At each stop in northern Iraq the remnants of its Christian population turned out, jubilant and decked out in colourful dress, though heavy security prevented Francis from plunging into the crowd as he would normally do.

Nonetheless, they seemed simply overjoyed that they had not been forgotten. It was a sign of the desperation for support among an ancient community uncertain whether it can hold on.

Traditionally Christian towns dotting the Nineveh Plains of the north were emptied as Christians – as well as many Muslims – fled the Islamic State group’s onslaught in 2014. Only a few have returned to their homes since the defeat of IS in Iraq, which was declared four years ago, and the rest remain scattered elsewhere in Iraq or abroad.

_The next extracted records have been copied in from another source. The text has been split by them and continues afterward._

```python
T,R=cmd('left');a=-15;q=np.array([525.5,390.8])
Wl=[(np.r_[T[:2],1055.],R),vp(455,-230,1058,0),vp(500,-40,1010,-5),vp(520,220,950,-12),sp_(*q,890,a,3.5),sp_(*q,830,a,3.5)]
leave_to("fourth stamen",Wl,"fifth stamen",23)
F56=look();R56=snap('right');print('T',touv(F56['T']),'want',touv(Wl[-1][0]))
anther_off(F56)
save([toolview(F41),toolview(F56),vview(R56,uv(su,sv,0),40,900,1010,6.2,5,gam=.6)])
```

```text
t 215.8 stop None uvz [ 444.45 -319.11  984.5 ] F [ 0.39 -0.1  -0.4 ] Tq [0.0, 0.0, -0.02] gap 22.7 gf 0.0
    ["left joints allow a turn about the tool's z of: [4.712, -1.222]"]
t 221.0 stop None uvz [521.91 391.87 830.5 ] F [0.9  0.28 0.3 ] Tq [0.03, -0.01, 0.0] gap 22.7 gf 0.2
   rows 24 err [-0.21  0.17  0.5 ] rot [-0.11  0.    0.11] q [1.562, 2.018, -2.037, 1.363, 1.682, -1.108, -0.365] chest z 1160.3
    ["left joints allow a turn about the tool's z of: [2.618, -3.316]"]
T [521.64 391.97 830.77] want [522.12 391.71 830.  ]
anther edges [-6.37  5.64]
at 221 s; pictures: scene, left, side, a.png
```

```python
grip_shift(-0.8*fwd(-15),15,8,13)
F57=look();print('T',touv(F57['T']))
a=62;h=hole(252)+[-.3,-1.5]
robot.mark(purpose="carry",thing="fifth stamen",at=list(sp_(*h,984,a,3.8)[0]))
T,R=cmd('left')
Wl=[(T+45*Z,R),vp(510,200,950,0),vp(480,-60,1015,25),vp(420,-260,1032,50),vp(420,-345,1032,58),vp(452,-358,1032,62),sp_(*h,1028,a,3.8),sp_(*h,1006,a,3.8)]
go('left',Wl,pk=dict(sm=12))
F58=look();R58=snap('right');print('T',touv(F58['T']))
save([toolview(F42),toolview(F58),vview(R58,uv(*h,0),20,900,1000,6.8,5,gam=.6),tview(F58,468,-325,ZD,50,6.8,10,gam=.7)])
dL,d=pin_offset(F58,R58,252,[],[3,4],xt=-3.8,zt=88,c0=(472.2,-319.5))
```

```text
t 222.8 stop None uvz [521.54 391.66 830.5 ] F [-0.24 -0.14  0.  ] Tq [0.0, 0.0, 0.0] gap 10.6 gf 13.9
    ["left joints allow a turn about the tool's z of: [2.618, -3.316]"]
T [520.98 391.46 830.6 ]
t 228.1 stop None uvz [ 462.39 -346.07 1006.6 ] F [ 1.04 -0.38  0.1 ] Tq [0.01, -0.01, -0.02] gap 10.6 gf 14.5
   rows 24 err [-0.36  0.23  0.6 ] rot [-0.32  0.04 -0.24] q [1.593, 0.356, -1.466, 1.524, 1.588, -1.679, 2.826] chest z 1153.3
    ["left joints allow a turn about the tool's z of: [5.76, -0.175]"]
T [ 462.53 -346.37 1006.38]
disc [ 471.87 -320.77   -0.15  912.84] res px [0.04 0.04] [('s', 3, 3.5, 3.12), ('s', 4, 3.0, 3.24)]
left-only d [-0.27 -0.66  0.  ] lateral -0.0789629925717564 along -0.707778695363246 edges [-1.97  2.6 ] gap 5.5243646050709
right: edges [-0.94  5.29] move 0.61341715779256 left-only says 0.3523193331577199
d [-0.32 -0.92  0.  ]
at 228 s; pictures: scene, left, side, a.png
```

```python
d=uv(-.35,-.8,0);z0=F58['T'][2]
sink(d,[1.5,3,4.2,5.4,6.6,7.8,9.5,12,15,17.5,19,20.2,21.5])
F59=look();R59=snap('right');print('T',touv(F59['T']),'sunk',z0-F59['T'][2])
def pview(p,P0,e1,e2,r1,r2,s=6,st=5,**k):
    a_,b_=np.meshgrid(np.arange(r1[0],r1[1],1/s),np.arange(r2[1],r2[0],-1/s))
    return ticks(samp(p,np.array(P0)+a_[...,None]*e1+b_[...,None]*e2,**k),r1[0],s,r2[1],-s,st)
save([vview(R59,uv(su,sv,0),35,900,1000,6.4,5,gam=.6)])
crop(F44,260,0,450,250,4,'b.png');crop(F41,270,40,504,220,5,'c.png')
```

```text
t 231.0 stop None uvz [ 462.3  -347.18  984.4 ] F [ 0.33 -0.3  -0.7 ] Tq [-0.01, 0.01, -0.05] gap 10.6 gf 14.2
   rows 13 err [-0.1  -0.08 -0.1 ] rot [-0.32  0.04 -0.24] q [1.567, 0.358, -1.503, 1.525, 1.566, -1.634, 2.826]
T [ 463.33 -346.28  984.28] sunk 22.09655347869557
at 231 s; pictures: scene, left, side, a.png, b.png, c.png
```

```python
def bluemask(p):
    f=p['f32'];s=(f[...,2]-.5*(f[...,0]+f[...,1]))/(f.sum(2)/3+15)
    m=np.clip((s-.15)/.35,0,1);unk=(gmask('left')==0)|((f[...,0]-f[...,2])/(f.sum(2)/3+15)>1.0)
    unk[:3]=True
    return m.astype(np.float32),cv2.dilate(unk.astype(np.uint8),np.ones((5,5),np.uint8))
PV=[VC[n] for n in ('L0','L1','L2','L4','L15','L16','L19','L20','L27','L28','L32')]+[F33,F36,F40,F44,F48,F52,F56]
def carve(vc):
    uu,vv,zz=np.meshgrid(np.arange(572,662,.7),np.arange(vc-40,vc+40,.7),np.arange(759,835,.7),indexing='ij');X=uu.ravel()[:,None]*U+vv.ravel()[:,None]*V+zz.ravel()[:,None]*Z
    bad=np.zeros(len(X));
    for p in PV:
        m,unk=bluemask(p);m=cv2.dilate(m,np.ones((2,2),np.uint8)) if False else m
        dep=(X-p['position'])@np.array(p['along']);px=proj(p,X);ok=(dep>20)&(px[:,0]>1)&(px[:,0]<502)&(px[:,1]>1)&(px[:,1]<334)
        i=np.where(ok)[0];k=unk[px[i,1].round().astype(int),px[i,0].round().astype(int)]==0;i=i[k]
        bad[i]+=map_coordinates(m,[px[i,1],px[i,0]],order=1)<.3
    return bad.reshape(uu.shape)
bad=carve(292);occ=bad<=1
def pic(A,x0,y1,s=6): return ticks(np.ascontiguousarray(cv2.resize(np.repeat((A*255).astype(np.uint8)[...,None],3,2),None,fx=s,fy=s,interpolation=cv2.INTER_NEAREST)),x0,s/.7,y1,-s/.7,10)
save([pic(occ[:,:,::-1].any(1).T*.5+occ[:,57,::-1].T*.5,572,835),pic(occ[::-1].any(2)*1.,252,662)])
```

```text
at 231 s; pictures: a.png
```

Bells rang out in the town of Qaraqosh as the Pope arrived. Speaking to a packed Church of the Immaculate Conception, Francis said “forgiveness” is a key word for Christians.

“The road to a full recovery may still be long, but I ask you, please, not to grow discouraged. What is needed is the ability to forgive, but also the courage not to give up.”

The Qaraqosh church has been extensively renovated after being vandalised by IS militants during their takeover of the town, making it a symbol of recovery efforts.

For the Vatican, the continued presence of Christians in Iraq is vital to keeping alive faith communities that have existed there since the time of Christ. The population has dwindled from around 1.5 million before the 2003 US-led invasion that plunged the country into chaos to just a few hundred thousand today.

Francis’s visit to Iraq aimed to encourage them to stay and help rebuild the country and restore what he called its “intricately designed carpet” of faith and ethnic groups.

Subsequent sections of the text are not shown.